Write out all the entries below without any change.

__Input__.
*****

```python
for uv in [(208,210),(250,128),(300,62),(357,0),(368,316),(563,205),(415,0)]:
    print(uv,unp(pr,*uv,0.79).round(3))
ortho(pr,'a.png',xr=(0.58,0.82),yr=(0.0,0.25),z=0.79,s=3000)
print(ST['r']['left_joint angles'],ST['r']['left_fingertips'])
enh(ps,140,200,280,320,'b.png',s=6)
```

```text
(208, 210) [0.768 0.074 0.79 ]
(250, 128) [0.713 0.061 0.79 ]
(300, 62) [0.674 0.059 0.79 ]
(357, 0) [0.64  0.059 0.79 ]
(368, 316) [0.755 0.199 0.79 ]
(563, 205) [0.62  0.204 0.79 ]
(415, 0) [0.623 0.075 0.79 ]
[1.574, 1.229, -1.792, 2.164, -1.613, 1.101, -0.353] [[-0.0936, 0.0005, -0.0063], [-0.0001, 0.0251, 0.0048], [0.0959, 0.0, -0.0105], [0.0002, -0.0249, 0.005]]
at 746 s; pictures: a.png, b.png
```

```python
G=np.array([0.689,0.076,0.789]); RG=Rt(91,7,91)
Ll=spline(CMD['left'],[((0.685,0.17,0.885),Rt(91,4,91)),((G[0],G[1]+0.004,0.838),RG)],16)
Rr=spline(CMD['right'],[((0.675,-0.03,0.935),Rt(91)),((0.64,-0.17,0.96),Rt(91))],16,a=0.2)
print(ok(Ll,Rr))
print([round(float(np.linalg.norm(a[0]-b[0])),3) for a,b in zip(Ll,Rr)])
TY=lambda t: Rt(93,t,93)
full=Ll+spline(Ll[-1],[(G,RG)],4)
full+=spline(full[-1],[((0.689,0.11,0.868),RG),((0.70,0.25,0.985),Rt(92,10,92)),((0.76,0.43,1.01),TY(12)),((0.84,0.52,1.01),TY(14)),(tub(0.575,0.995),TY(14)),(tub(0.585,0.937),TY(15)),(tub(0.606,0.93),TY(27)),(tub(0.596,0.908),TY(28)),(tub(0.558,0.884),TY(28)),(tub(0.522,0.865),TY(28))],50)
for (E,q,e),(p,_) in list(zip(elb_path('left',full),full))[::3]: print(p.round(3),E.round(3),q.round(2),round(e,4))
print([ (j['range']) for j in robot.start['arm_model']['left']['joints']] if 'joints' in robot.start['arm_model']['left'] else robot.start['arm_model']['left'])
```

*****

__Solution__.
```python
for uv in [(208,210),(250,128),(300,62),(357,0),(368,316),(563,205),(415,0)]:
    print(uv,unp(pr,*uv,0.79).round(3))
ortho(pr,'a.png',xr=(0.58,0.82),yr=(0.0,0.25),z=0.79,s=3000)
print(ST['r']['left_joint angles'],ST['r']['left_fingertips'])
enh(ps,140,200,280,320,'b.png',s=6)
```

```text
(208, 210) [0.768 0.074 0.79 ]
(250, 128) [0.713 0.061 0.79 ]
(300, 62) [0.674 0.059 0.79 ]
(357, 0) [0.64  0.059 0.79 ]
(368, 316) [0.755 0.199 0.79 ]
(563, 205) [0.62  0.204 0.79 ]
(415, 0) [0.623 0.075 0.79 ]
[1.574, 1.229, -1.792, 2.164, -1.613, 1.101, -0.353] [[-0.0936, 0.0005, -0.0063], [-0.0001, 0.0251, 0.0048], [0.0959, 0.0, -0.0105], [0.0002, -0.0249, 0.005]]
at 746 s; pictures: a.png, b.png
```

```python
G=np.array([0.689,0.076,0.789]); RG=Rt(91,7,91)
Ll=spline(CMD['left'],[((0.685,0.17,0.885),Rt(91,4,91)),((G[0],G[1]+0.004,0.838),RG)],16)
Rr=spline(CMD['right'],[((0.675,-0.03,0.935),Rt(91)),((0.64,-0.17,0.96),Rt(91))],16,a=0.2)
print(ok(Ll,Rr))
print([round(float(np.linalg.norm(a[0]-b[0])),3) for a,b in zip(Ll,Rr)])
TY=lambda t: Rt(93,t,93)
full=Ll+spline(Ll[-1],[(G,RG)],4)
full+=spline(full[-1],[((0.689,0.11,0.868),RG),((0.70,0.25,0.985),Rt(92,10,92)),((0.76,0.43,1.01),TY(12)),((0.84,0.52,1.01),TY(14)),(tub(0.575,0.995),TY(14)),(tub(0.585,0.937),TY(15)),(tub(0.606,0.93),TY(27)),(tub(0.596,0.908),TY(28)),(tub(0.558,0.884),TY(28)),(tub(0.522,0.865),TY(28))],50)
for (E,q,e),(p,_) in list(zip(elb_path('left',full),full))[::3]: print(p.round(3),E.round(3),q.round(2),round(e,4))
print([ (j['range']) for j in robot.start['arm_model']['left']['joints']] if 'joints' in robot.start['arm_model']['left'] else robot.start['arm_model']['left'])
```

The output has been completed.